ホン・ジャンウォン前国家情報院第1次長が、尹錫悦(ユン・ソクヨル)前大統領の内乱首謀容疑裁判に証人として出席し、12・3非常戒厳宣布当日に逮捕者リストに関する指示を受けたかどうかをめぐり、尹前大統領と攻防を繰り広げた。ホン前次長は、「みんな捕まえろ」と発言した対象が「反国家団体であるスパイ」だったという尹前大統領の発言に対し、「李在明(当時野党代表)、ウ・ウォンシク(国会議長)などが反国家団体ではないだろう」と反論した。
ホン前次長は20日、ソウル中央地裁刑事25部(チ・グィヨン裁判長)の審理で開かれた尹前大統領の内乱首謀容疑の裁判に証人として出席した。この日の裁判でホン前次長は尹前大統領弁護団の反対尋問を受けた。ホン前次長は、戒厳当日の昨年12月3日午後10時53分頃、尹前大統領に電話で「この機にみんな捕まえろ。みんな片付けろ」、「国情院にも対共捜査権を与えるから、まず防諜司令部を助けて支援しろ」という指示を受けたと、国会や憲法裁判所などで証言してきた。また、ヨ・インヒョン前防諜司令官との通話で、ウ・ウォンシク国会議長と「共に民主党」の李在明代表(当時)、「国民の力」のハン・ドンフン代表(当時)などが含まれた逮捕者リストを聞いてメモをしておいたと主張してきた。
尹前大統領は戒厳当日の通話内容と関連し、自らホン前次長を尋問した。尹前大統領は「防諜司令部は警察よりもスパイ捜査が専門だから、防諜司令部にも情報を提供してくれという話を聞いていなかったのか」と、自身の発言趣旨を説明した。するとホン前次長は、「大統領から電話がかかってきたのも、指示されたのも(あの時が)初めてだった。多くの指揮官と電話で話した大統領より、一通の電話を受けた私の記憶の方がより正確だろう」とし、尹前大統領の釈明が事実と異なると主張した。
また、ホン前次長は尹前大統領の「みんな逮捕しろ」という発言の対象を「反国家団体として記憶している」と証言した。これに対し尹前大統領が「反国家団体は対共捜査の対象になるスパイではないか」と言うと、ホン前次長は「李在明、ウ・ウォンシクなどが反国家団体ではないだろう」と反論した。

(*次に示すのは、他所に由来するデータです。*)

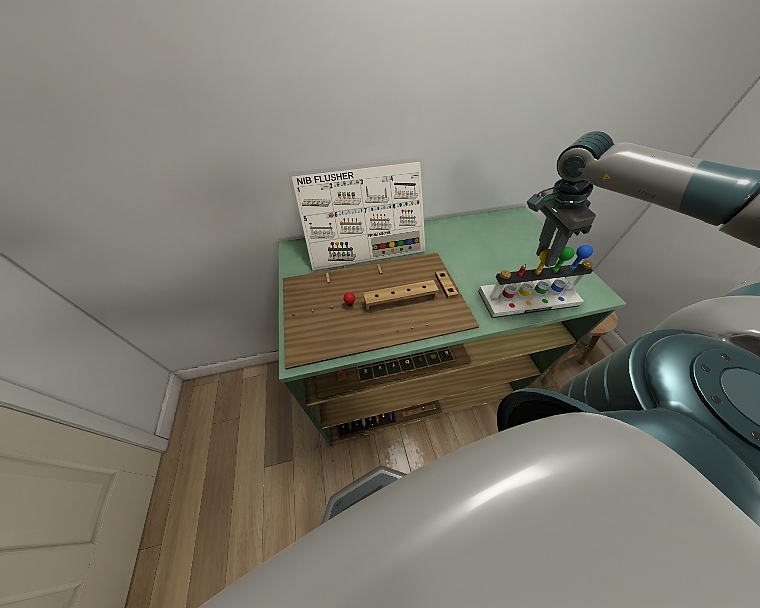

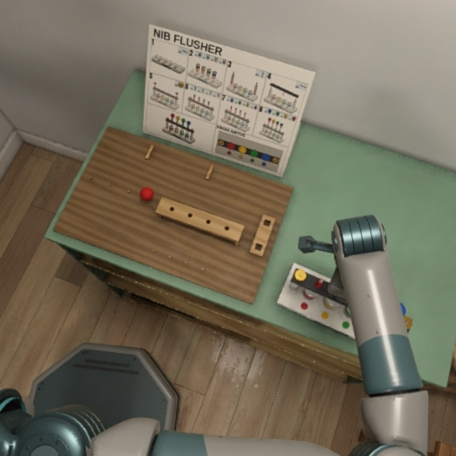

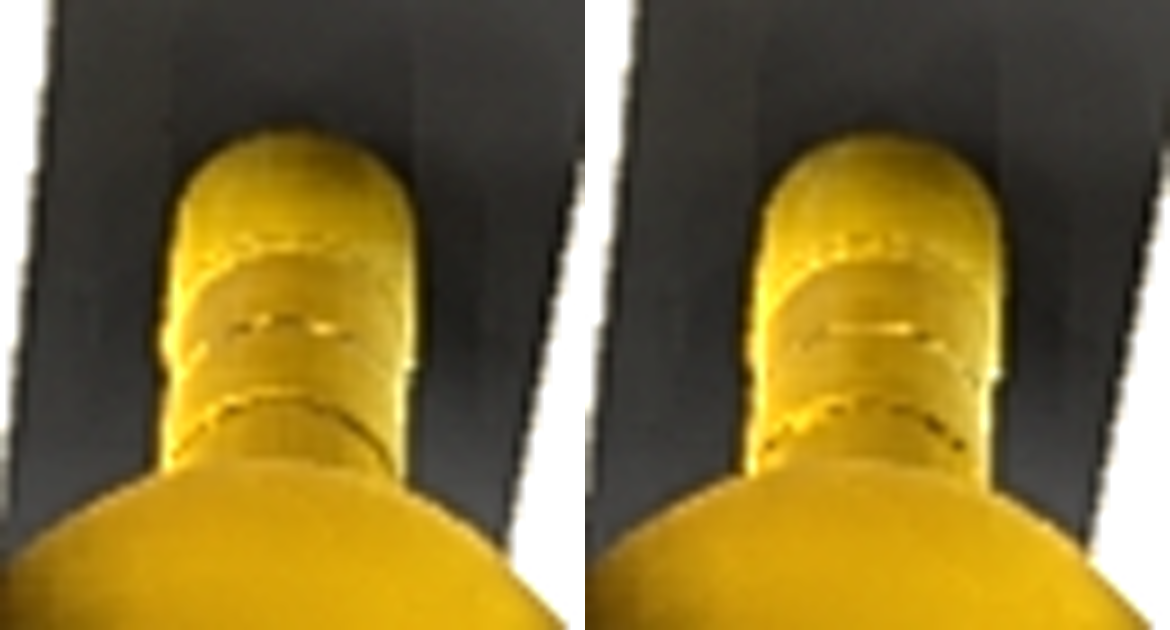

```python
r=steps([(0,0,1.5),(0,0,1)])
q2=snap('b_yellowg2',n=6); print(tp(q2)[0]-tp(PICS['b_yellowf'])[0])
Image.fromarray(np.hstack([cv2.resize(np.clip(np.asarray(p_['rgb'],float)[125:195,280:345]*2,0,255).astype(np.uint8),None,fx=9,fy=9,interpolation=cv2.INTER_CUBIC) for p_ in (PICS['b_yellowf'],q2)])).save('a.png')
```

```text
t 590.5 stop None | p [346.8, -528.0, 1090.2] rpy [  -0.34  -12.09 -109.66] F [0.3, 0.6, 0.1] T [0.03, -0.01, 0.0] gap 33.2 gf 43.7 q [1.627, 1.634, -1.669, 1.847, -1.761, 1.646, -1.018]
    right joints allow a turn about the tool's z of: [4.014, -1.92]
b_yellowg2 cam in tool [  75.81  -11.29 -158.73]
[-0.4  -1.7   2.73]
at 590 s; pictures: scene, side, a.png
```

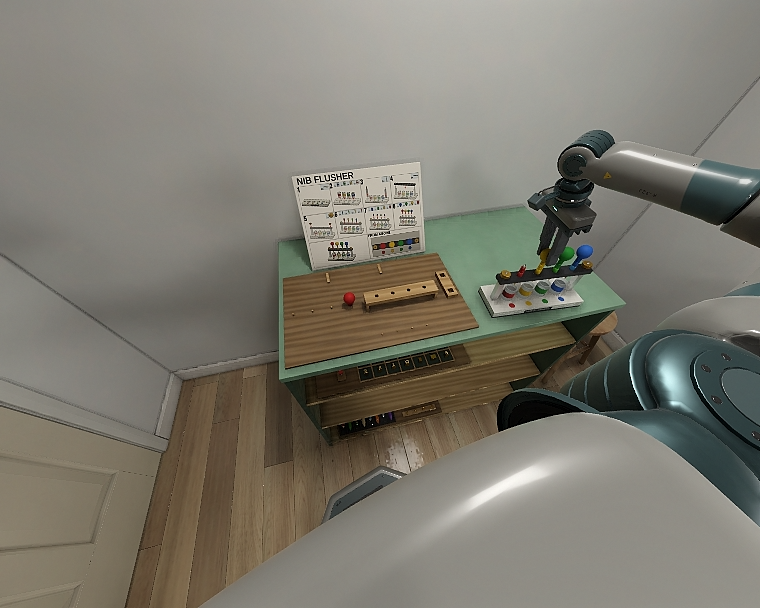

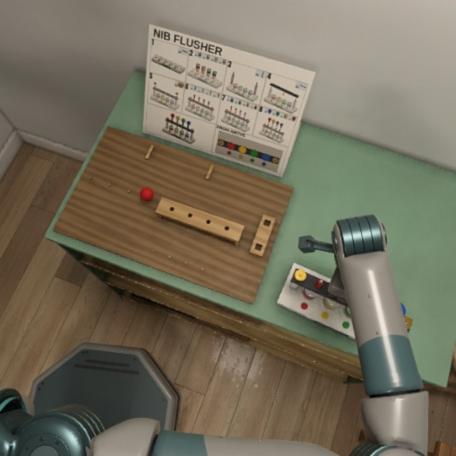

証人尋問が終わる頃、尹前大統領は、戒厳宣布当日にヨ・インヒョン前防諜司令官が民主党の李在明代表などの政治家の位置を追跡してほしいと要請したというホン前次長の証言の信憑性を崩すため、ホン前次長に問い詰めた。尹前大統領は「ヨ・インヒョン(前防諜司令官)が通信会社に位置追跡をしてほしい(と言った)とのことだが、防諜司令官ともあろうものが捜査の基本も知らないとは思わなかったのか」とし、「大統領は検察総長まで務めた人なのに、こんなことをヨ・インヒョンにさせて、ヨ・インヒョンが大統領の指示を受けて証人(ホン前次長)に頼むというのは、ちょっと辻褄が合わないのではないか」と尋ねた。位置追跡をするには裁判所の令状が必要なのに、自分とヨ前司令官がそのような指示をしたはずがないということだ。
しかし、ホン前次長は、「それでは、ヨ・インヒョンが独自の判断で(政治家を)逮捕しようとしたのか」、「部下に責任転嫁しようとしているのではないですよね? ヨ・インヒョンがなぜそのような要請(位置追跡)をするんですか」と繰り返し反論した。これに対し尹前大統領は「すでにその話はしたではないか」、「難しい立場なら、答えなくても良い」と話題を変えた。